C.S. Lewis(1898–1963)

Hedcut portrait of C.S. Lewis

Clive Staples Lewis (29 November 1898 – 22 November 1963) was a British author, literary scholar, and Anglican lay theologian who became one of the twentieth century’s most influential Christian apologists. Born in Belfast, Ireland, he was educated in England and spent most of his adult life at Oxford and Cambridge universities.

Lewis rejected Christianity in his early teens and lived as an atheist through his twenties. His conversion came gradually—to theism in 1930 and to Christianity in 1931—significantly influenced by conversations with his close friend J.R.R. Tolkien. During a famous stroll along Addison’s Walk at Oxford, Tolkien argued that unlike myths, the gospel narratives are true—the myth that became fact.

In 1941, Lewis was invited to deliver radio broadcasts on Christianity during World War II’s darkest moments. These broadcasts, later published as Mere Christianity (voted best book of the twentieth century by Christianity Today in 2000), launched his career as a public apologist. He held positions in English literature at Magdalen College, Oxford (1925–1954), and later at Magdalene College, Cambridge, which created a chair specifically for him after Oxford repeatedly passed him over, partly for his open Christian advocacy.

Lewis’s works of greatest lasting fame include The Chronicles of Narnia, which has become one of the bestselling fantasy series in history. He explained that Aslan is not allegorical but an imaginative exploration of what Christ might be like in another world. His other apologetic works include The Screwtape Letters, Miracles, and The Four Loves. Lewis’s ability to make Christian faith intellectually compelling and imaginatively vivid continues to influence readers across traditions.

Quotations by C.S. Lewis

He wants them to learn to walk and must therefore take away His hand; and if only the will to walk is really there He is pleased even with their stumbles. Do not be deceived, Wormwood. Our cause is never more in danger than when a human, no longer desiring, but still intending, to do our Enemy’s will, looks round upon a universe from which every trace of Him seems to have vanished, and asks why he has been forsaken, and still obeys.

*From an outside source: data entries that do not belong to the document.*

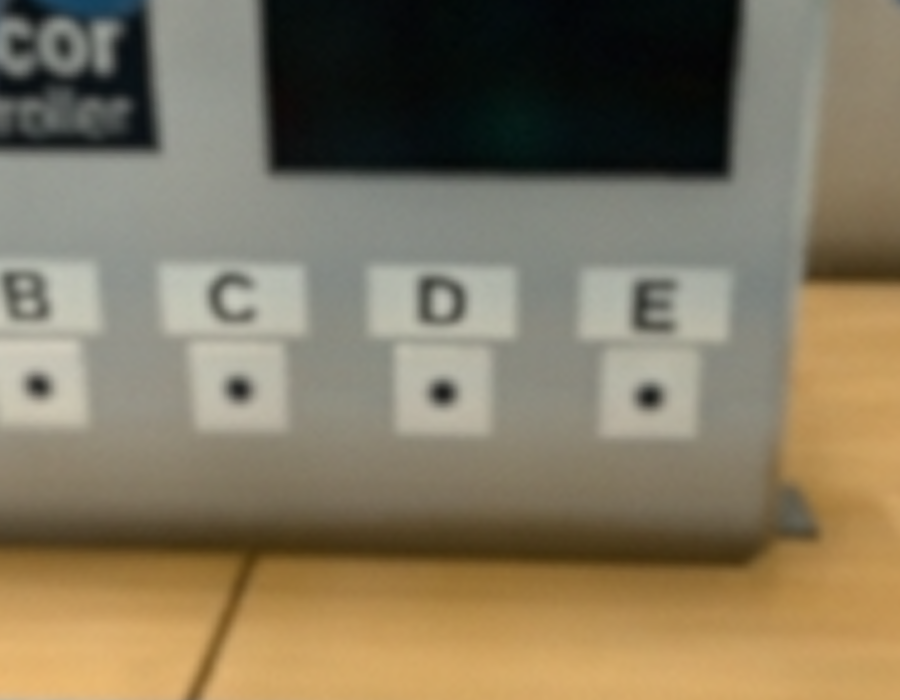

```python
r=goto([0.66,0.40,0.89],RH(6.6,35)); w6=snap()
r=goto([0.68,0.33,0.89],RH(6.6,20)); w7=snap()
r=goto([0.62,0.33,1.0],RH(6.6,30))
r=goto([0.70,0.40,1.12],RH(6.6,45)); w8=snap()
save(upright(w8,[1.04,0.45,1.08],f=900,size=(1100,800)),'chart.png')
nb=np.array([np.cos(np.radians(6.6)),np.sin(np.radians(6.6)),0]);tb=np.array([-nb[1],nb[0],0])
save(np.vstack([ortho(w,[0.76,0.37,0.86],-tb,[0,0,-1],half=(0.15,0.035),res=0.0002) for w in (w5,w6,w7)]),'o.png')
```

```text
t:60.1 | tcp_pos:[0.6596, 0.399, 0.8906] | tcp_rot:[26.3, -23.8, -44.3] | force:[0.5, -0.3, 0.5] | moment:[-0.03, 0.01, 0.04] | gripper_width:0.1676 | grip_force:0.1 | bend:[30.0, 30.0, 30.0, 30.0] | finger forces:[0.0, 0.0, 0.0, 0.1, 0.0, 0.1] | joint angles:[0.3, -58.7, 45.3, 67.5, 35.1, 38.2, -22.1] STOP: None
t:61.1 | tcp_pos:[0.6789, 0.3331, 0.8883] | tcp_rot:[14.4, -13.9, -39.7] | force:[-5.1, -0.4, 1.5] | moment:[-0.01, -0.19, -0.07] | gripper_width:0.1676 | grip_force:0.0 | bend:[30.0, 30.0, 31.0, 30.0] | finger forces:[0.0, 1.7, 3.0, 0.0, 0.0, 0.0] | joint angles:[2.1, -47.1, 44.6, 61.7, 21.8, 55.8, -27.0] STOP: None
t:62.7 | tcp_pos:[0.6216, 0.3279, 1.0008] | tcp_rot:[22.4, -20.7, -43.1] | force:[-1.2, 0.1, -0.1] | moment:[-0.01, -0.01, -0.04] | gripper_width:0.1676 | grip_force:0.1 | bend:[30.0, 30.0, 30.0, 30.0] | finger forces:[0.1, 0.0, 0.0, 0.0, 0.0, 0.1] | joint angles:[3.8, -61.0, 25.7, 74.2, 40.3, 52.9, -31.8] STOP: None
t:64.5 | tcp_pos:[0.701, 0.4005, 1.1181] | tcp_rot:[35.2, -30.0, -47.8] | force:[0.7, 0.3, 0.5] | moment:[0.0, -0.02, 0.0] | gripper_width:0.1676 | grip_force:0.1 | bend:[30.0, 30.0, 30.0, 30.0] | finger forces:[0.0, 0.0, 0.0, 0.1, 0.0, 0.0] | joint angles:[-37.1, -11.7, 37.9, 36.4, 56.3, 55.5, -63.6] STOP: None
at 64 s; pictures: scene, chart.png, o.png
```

If anyone swear by Tash and keep their oath for the oath’s sake, it is by me that they have truly sworn, though they know it not, and it is I who reward them. And if anyone do a cruelty in my name, then, though they say the name Aslan, it is Tash whom they serve and by Tash their deed is accepted.

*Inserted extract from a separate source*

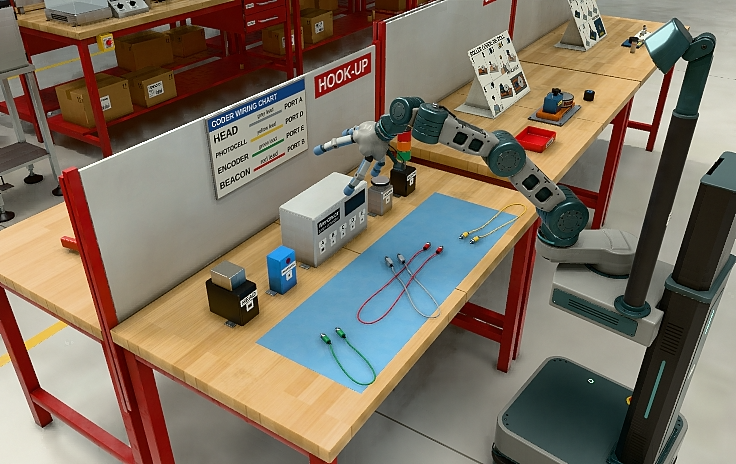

Now the whole offer which Christianity makes is this: that we can, if we let God have His way, come to share in the life of Christ. If we do, we shall then be sharing a life which was begotten, not made, which always existed and always will exist. Christ is the Son of God. If we share in this kind of life we also shall be sons of God. We shall love the Father as He does and the Holy Ghost will arise in us. He came to this world and became a man in order to spread to other men the kind of life He has — by what I call “good infection.” Every Christian is to become a little Christ. The whole purpose of becoming a Christian is simply nothing else.